Veritas™ Microplate Luminometer Method for

Promega Dual-Glo™ Luciferase

1. INTRODUCTION

The Turner BioSystems' Veritas™ Microplate Luminometer in combination with Promega's Dual-Glo Luciferase Assay kit provides a convenient, rapid, and sensitive procedure for quantifying gene expression. Transcriptional regulation, coupled to the expression of a luciferase reporter gene, is regularly used to study a wide range of biological events in cultured cells. Luciferase is an ideal reporter because of the absence of endogenous luciferase activity in mammalian cells and the functional enzyme is created immediately upon translation1,2.
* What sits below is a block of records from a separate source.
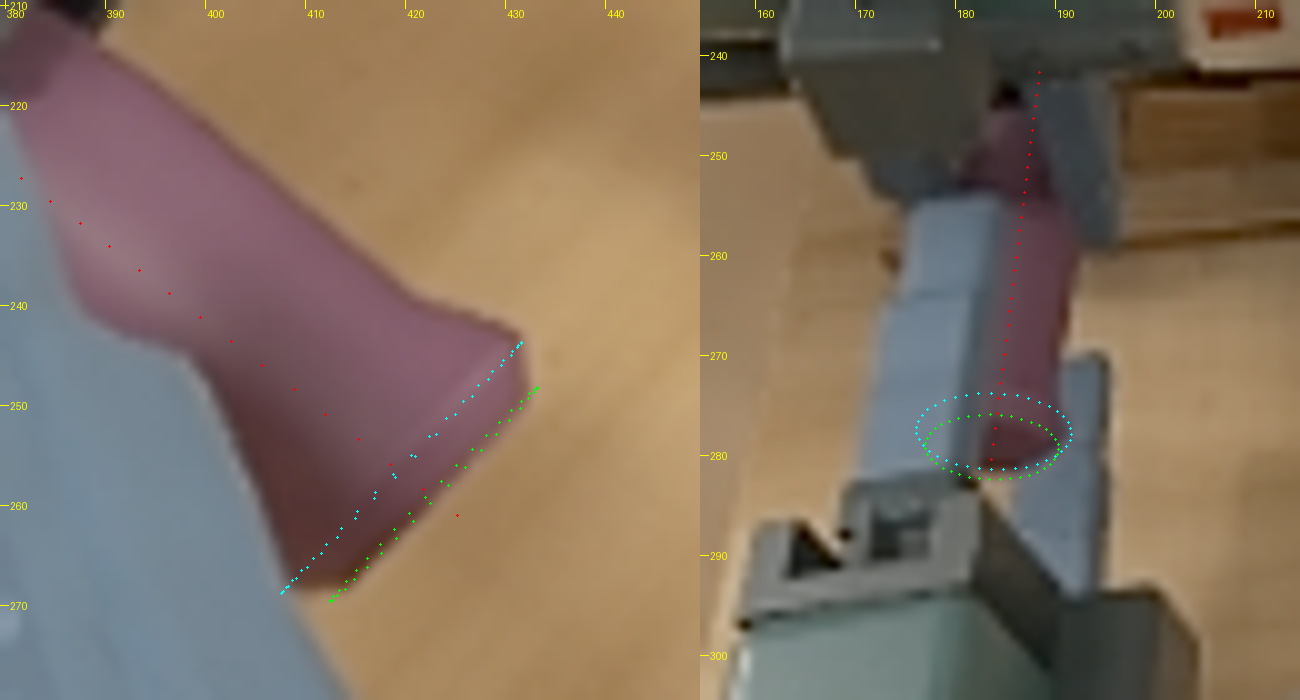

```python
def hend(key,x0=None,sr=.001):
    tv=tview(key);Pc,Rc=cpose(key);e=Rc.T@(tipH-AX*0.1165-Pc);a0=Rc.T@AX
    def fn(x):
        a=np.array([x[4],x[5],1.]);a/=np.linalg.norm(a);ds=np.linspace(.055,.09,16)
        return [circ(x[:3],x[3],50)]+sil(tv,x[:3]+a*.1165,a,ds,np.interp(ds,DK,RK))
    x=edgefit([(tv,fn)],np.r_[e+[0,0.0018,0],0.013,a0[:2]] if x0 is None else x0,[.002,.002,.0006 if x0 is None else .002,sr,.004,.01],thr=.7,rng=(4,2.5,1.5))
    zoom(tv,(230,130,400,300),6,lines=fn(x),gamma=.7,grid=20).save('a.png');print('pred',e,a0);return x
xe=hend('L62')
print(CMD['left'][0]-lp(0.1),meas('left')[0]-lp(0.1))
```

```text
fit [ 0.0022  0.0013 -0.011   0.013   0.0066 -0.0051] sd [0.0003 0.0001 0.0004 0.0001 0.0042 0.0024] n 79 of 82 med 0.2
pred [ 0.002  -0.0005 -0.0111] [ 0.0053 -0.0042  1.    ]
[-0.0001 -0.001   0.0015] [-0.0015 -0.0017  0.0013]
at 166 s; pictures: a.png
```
The Dual-Glo™ Assay System contains two different luciferase reporter enzymes that are expressed simultaneously in each cell. Typically, the experimental reporter is correlated with the effect of specific experimental conditions, while the activity of the co-transfected "control" reporter gene provides an internal control, which serves as the baseline response. Normalizing the experimental reporter gene to the activity of an internal control minimizes the variability caused by differences in cell viability and transfection efficiency. Thus, dual reporter assays allow for more reliable interpretation of the experimental data by reducing extraneous influences. The experimental and control luciferase enzymes used in the Dual-Glo™ Luciferase Assay have distinct evolutionary origins. The firefly luciferase and the Renilla (sea pansy) luciferase can discriminate between their respective bioluminescent substrates and do not cross-activate.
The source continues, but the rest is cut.